Which didn’t mean he didn’t want Duhart back here-or, more accurately, parked outside Allerdyce’s gates-in three hours’ time…
He paddled upriver, keeping to the bank opposite the houses. In darkness it was hard to differentiate one house from the other; they all seemed to have the same huge expanse of garden, the same jetty, even the same gazebo. He paddled until the dwellings ended, then counted back to the house he was betting belonged to Allerdyce. The homes on either side looked to be in darkness. Reeve checked for river traffic. A boat was chugging upriver. He hugged the bank, trusting to darkness. There were a couple of people on the boat deck, but they couldn’t see him.

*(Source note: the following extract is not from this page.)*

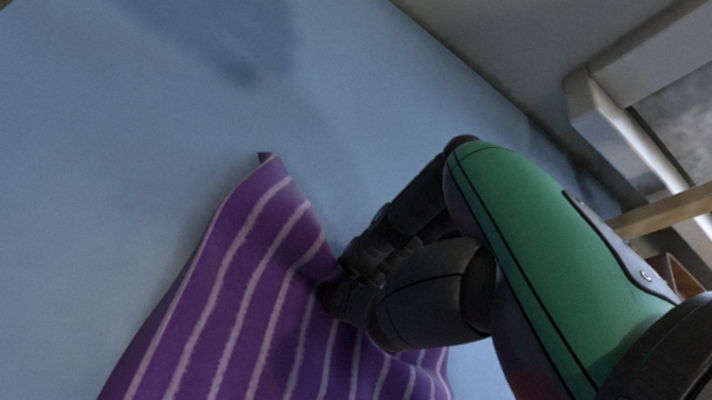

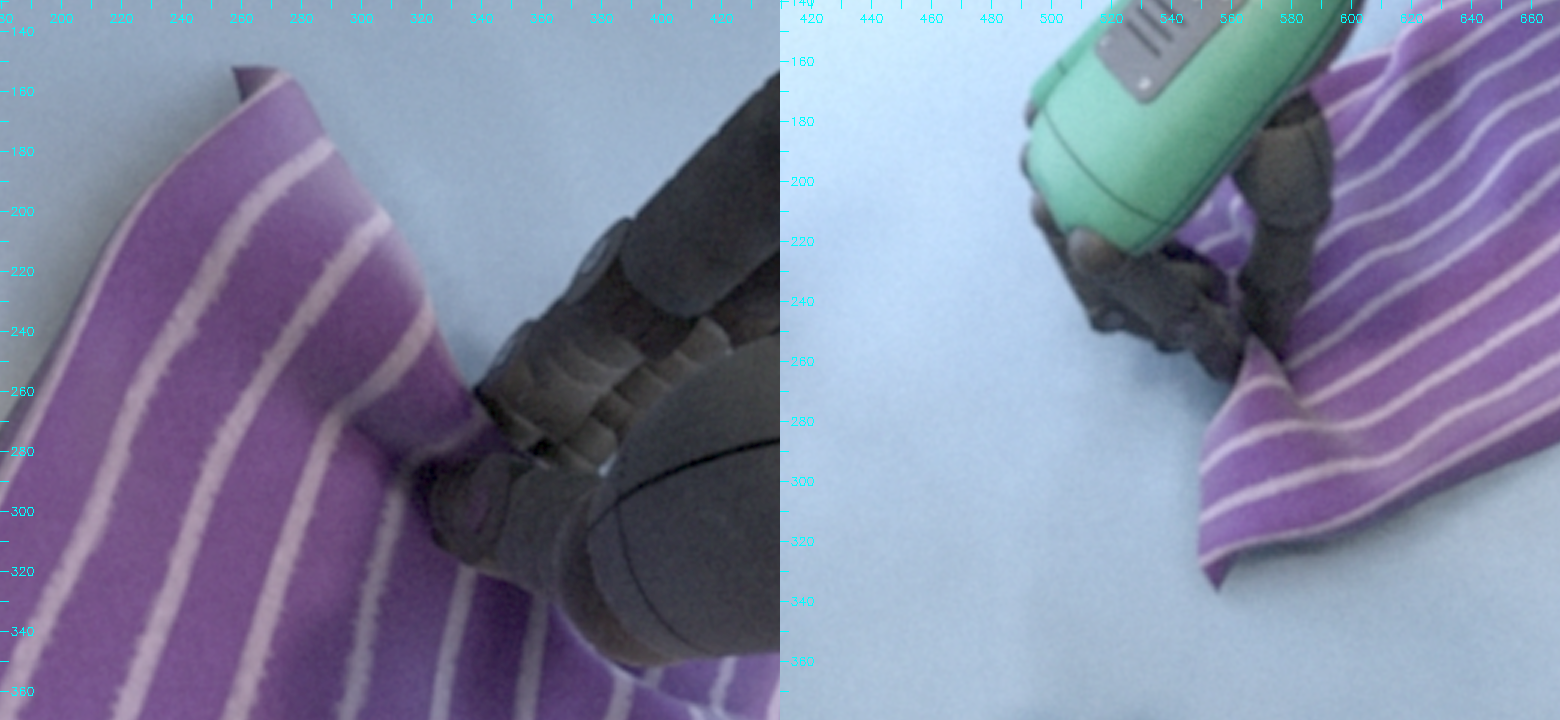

Finally, when all was quiet again, he paddled across the width of the river until he reached the house on Allerdyce’s right. He got out of the dinghy and deflated it, letting it float away, pushing the paddle after it. He was next to the wall which separated the two estates. It was a high stone wall covered with creepers and moss. Reeve hauled himself up and peered into the gloom. There were lights burning in Allerdyce’s house. He heard a distant cough, and saw wisps of smoke rising from the gazebo. He waited, and saw a pinpoint of red as the guard sucked on a cigarette.
Reeve lowered himself back into the neighbors’ garden and produced a package from inside his jacket, unwrapping the two slabs of choice meat that he’d drugged using a mixture of articles freely available in any pharmacy. He tossed both slices over the wall and waited again. He was prepared to wait awhile.
In fact, it took about five minutes for the dogs’ keen noses to locate the tidbits. He could hear them slobbering and slavering. There were no human sounds; the other guard wasn’t with them. They were free to wander the estate. This was good news: it meant the movement-sensitive lights and other devices had almost certainly been kept switched off. They’d be for use only when the dogs weren’t around. Reeve heard the eating sounds stop, the noise of sniffing-greedy things were looking for more-then silence. He gave it another five minutes, then hauled himself over the top of the wall and into Jeffrey Allerdyce’s garden. There was no sign of the dogs. The sleeping draft would have taken its time to act. They’d be elsewhere. He hoped they were sleeping somewhere they couldn’t be seen.